Talk Title | Chaos engineering: When the network breaks (sponsored by Gremlin) |
Speakers | Ho Ming Li (Gremlin) |
Conference | O’Reilly Velocity Conference |
Conf Tag | Build systems that drive business |
Location | Berlin, Germany |
Date | November 5-7, 2019 |
URL | Talk Page |
Slides | Talk Slides |
Video | |
Chaos engineering is a disciplined approach to identifying failures before they become outages. By proactively testing how a system responds under stress, you can identify and fix failures before they end up in the news. Chaos engineering lets you compare what you think will happen to what actually happens in your systems. You literally break things on purpose to learn how to build more resilient systems. Ho-Ming Li leads a walk-through of network chaos engineering, covering the tools and practices you need to implement chaos engineering in your organization. Even if you’re already using chaos engineering, you’ll identify new ways to use it to improve the resilience of your network and services. You’ll also discover how other companies are using chaos engineering and the positive results the companies have had using chaos to create reliable distributed systems. Ho-Ming Li explains chaos engineering, its principles and why many engineering teams (including Netflix, Gremlin, Dropbox, National Australia Bank, Under Armour, Twilio, and more) use chaos engineering, as well as how every engineering team can use it to create reliable systems. You’ll learn how to get started using chaos engineering with your own team as you explore the tools to measure success and the chaos tools and new chaos features built into cloud services.
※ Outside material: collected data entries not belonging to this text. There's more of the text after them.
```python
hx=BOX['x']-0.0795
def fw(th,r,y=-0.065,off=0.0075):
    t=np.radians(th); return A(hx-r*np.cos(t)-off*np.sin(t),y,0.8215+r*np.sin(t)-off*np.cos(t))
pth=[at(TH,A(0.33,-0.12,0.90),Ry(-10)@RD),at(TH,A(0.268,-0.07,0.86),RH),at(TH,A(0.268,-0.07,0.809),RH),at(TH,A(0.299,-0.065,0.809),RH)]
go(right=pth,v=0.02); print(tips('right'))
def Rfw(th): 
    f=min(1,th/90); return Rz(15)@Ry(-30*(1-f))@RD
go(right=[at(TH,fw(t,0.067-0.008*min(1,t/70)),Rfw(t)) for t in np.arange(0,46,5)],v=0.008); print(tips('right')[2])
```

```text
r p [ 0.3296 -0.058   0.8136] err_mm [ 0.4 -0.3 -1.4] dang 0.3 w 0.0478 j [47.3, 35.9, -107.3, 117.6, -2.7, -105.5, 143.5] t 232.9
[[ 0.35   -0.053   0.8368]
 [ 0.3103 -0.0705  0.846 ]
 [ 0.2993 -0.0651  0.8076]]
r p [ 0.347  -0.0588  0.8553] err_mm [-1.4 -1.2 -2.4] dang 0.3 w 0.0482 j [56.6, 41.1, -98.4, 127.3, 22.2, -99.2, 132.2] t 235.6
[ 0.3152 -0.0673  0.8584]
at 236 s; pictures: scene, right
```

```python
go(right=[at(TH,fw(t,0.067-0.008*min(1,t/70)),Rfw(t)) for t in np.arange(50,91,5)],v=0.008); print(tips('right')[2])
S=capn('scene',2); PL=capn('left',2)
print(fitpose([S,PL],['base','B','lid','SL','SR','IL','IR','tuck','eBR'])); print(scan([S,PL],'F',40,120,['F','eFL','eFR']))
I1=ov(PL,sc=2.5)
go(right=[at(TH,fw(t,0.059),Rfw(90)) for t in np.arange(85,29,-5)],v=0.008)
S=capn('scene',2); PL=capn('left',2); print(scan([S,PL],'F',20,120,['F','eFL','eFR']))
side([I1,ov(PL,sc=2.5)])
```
You’ll also discover how to use war-game environments to learn about chaos engineering and how to practice chaos engineering on AWS DocumentDB, AWS DynamoDB, AWS RDS, and AWS S3. And you’ll be introduced to how to use monitoring tools combined with chaos engineering to help create reliable distributed systems, where you can learn more, and how to join the chaos community. This session is sponsored by Gremlin.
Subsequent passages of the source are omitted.